We have conventional submarines and they’re nearing their end of life in this decade and we’ve got to do something to prevent a capability gap.

As Australia is finding, we don’t have a nuclear industry. We don’t have nuclear engineers and that’s why we have to hitchhike on the American submarines.

INTERACTIVE- Submarines per country

You made a really interesting point that China has a huge navy and a large number of already nuclear-armed and nuclear-powered submarines. Yet, China says Australia’s acquisition of nuclear-powered submarines is provocative. Do you think China could win an information battle in the ASEAN region by convincing the public that Australia is doing something provocative?

Thayer: That’s where it’s going to be fought. But, as I indicated, I think there’s a residual group of countries – Singapore, Vietnam and the Philippines, but not necessarily in that order – that will block any consensus within ASEAN to oppose Australia acquiring nuclear-powered subs if it began to emerge.
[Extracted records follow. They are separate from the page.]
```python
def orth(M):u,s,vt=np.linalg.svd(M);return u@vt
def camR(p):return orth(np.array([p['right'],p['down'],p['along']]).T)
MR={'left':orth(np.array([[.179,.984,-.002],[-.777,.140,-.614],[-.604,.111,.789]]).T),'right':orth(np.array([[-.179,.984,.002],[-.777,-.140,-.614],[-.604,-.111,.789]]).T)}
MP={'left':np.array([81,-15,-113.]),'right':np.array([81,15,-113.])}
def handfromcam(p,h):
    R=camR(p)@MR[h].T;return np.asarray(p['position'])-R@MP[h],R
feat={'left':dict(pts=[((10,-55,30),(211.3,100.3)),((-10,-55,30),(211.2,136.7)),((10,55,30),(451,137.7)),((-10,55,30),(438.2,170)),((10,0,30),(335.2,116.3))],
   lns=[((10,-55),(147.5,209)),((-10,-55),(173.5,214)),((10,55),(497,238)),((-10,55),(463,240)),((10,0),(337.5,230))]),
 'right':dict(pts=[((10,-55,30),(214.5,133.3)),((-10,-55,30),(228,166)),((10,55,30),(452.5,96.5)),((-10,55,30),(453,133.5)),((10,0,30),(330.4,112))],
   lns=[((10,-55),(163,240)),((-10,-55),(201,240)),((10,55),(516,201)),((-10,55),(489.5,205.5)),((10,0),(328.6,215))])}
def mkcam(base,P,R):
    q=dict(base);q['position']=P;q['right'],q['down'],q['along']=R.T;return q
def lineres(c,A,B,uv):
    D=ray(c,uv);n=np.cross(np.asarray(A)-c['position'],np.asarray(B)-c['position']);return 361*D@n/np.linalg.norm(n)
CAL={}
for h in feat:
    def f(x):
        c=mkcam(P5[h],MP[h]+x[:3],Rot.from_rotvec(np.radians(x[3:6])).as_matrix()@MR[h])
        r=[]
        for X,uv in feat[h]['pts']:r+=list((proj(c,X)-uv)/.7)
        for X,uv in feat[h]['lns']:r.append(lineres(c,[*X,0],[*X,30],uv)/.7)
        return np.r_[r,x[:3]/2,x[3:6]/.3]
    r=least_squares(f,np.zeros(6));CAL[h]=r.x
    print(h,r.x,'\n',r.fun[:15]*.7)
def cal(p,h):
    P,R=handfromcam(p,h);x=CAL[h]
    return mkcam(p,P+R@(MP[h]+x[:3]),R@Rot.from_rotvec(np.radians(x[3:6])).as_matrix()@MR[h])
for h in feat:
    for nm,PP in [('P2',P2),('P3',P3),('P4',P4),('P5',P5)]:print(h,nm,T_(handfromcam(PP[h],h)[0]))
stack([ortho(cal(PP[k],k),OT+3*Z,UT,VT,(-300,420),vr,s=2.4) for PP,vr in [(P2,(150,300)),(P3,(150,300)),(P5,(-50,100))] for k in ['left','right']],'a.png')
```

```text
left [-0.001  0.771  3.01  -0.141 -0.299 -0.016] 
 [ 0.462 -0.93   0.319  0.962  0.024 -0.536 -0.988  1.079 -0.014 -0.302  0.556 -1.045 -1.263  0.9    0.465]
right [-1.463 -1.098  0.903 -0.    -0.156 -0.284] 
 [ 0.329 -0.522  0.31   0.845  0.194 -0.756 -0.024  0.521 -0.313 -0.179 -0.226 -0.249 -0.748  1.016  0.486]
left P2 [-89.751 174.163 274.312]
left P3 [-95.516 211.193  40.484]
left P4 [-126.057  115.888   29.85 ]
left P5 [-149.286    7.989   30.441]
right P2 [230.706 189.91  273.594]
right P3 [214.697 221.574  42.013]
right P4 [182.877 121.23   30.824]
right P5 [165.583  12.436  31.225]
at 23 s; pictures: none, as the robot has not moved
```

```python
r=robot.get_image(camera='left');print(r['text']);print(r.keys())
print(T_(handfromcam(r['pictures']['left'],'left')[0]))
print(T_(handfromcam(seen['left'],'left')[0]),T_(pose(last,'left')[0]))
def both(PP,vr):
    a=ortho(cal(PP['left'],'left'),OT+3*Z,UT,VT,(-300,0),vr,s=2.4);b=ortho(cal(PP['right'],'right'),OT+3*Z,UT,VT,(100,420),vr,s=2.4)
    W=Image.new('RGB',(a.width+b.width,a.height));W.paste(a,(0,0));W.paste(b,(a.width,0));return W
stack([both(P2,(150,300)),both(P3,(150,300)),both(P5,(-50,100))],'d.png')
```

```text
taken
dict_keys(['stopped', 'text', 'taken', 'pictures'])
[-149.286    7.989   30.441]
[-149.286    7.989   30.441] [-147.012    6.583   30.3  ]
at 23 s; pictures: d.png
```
So I go back to the original point: ASEAN itself as an organisation will just stay out of it. It has an ASEAN outlook on the Indo-Pacific, which basically tells both the superpowers… “we’re not going to take sides”.

China is trying to quadruple – I think the head of the national intelligence community in the US said just recently – its ballistic missile capabilities. So what we have with Russia pulling out of the START [Strategic Arms Reduction] Treaty is the superpowers developing nuclear weapons without the controls that the Soviet Union and the US did following the confrontation during the Cuban Missile Crisis, when they both stepped back.

I think [the former Soviet Union leader Nikita] Khrushchev or someone said that you win a nuclear war by eating ashes – there is no victory. So you have to control it.

So the war, the information war, to address that point, for those countries that are claimant states in the South China Sea – and that includes Malaysia and Indonesia – they are offside already because of China’s aggressive actions. And, you know, when Indonesia and Vietnam just signed, finally, a treaty delimiting the sea boundary – they had already long ago did the continental shelf – China reacted by putting its largest Coast Guard ship in Indonesian waters.

So China’s going to have the problem of being aggressive on the South China Sea and then turning around and asking for help against the provocative Australians.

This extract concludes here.